During the initial days, the Delhi smog was well-covered by the media across the country. However, with the passing of days, the alarm over 'poor air quality' in the national capital has reduced because of its regularity, like many other grave issues plaguing the country.

According to reports, Delhi's air quality remained "very poor" for the third straight day on Tuesday. The authorities warned that the situation may "worsen" in the coming days. The air quality index (AQI), as maintained by the Central Pollution Control Board (CPCB), was 326 on a scale of 500.

Since reports indicate more bad days ahead for the national capital, what does this mean for the people of Delhi and the nation as a whole?

Some experts smell a political crisis in the Delhi pollution.

"...That is why the crisis expressed by choking air quality cannot be considered an environmental one.
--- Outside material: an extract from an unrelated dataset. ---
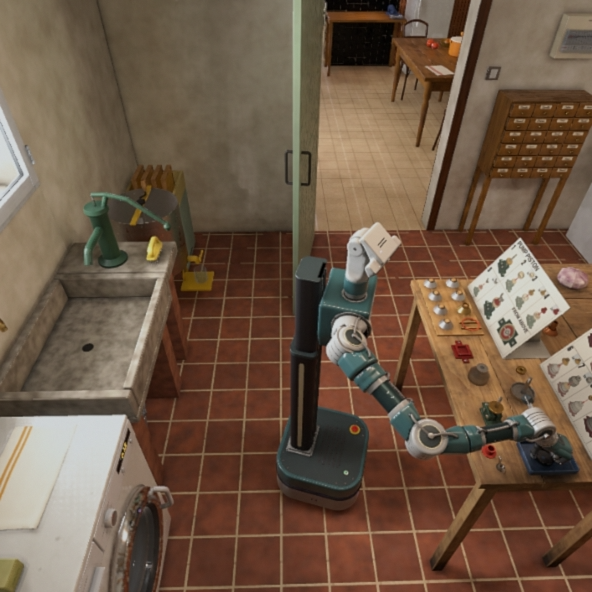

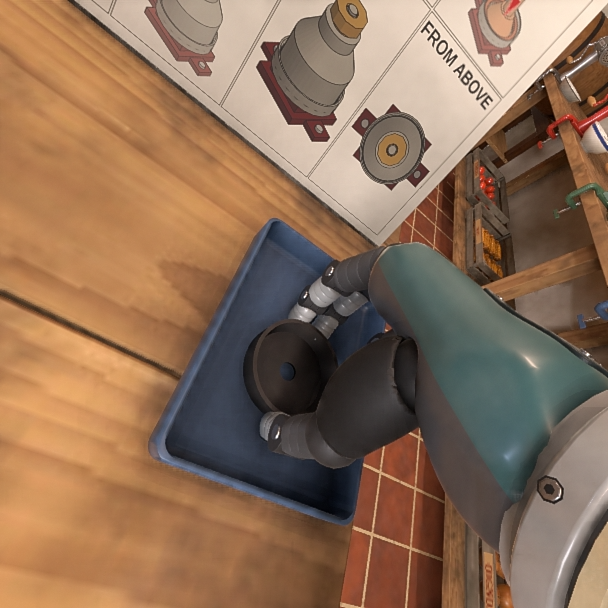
It is a political crisis--in a fundamental, not in an electoral, sense. If democratic politics is about empowering the citizen, it has failed in Delhi.

"Citizens of the city have reached a state of disempowered existence and numbness through a series of silently suffered traumas. These traumas cannot be treated now, but acknowledging them might have some healing effect," writes Krishna Kumar, former director of NCERT and a Hindi writer, in a column published by The Indian Express.

The writer suggests reinvention of Delhi like many others in the recent few days.

"We are now at a point where the city has to be reinvented. There is no point protesting, and there is no place, literally, to stage a protest. (Jantar Mantar, where space to protest was allotted some years ago has been restored to its original sanctity.)

"Making a city out of Delhi once again would mean identifying people who care about its future and who don't mind carrying on with certain duties of despair. One of them is to initiate the infusion of sustainable public anxiety," Krishna adds.

In the column for the English daily, the former director of NCERT stated that the entire process will "require mobilisation of institutions of various kinds, including those involved in education, law, and health".

"We can rest assured that e-mobilisation will not work. Second, the people who agree to work for Delhi's rebirth and recovery as a city will need to avoid arousing the hope of any impending solution to the problem of air pollution.

"Rather, they will have to encourage people to show adequate stamina for bearing the consequences of past neglect and misfortunes. Rebirth of a city is no simple matter. It will take time, and the harvest of its rebirth cannot be collected with a rented combiner," he adds.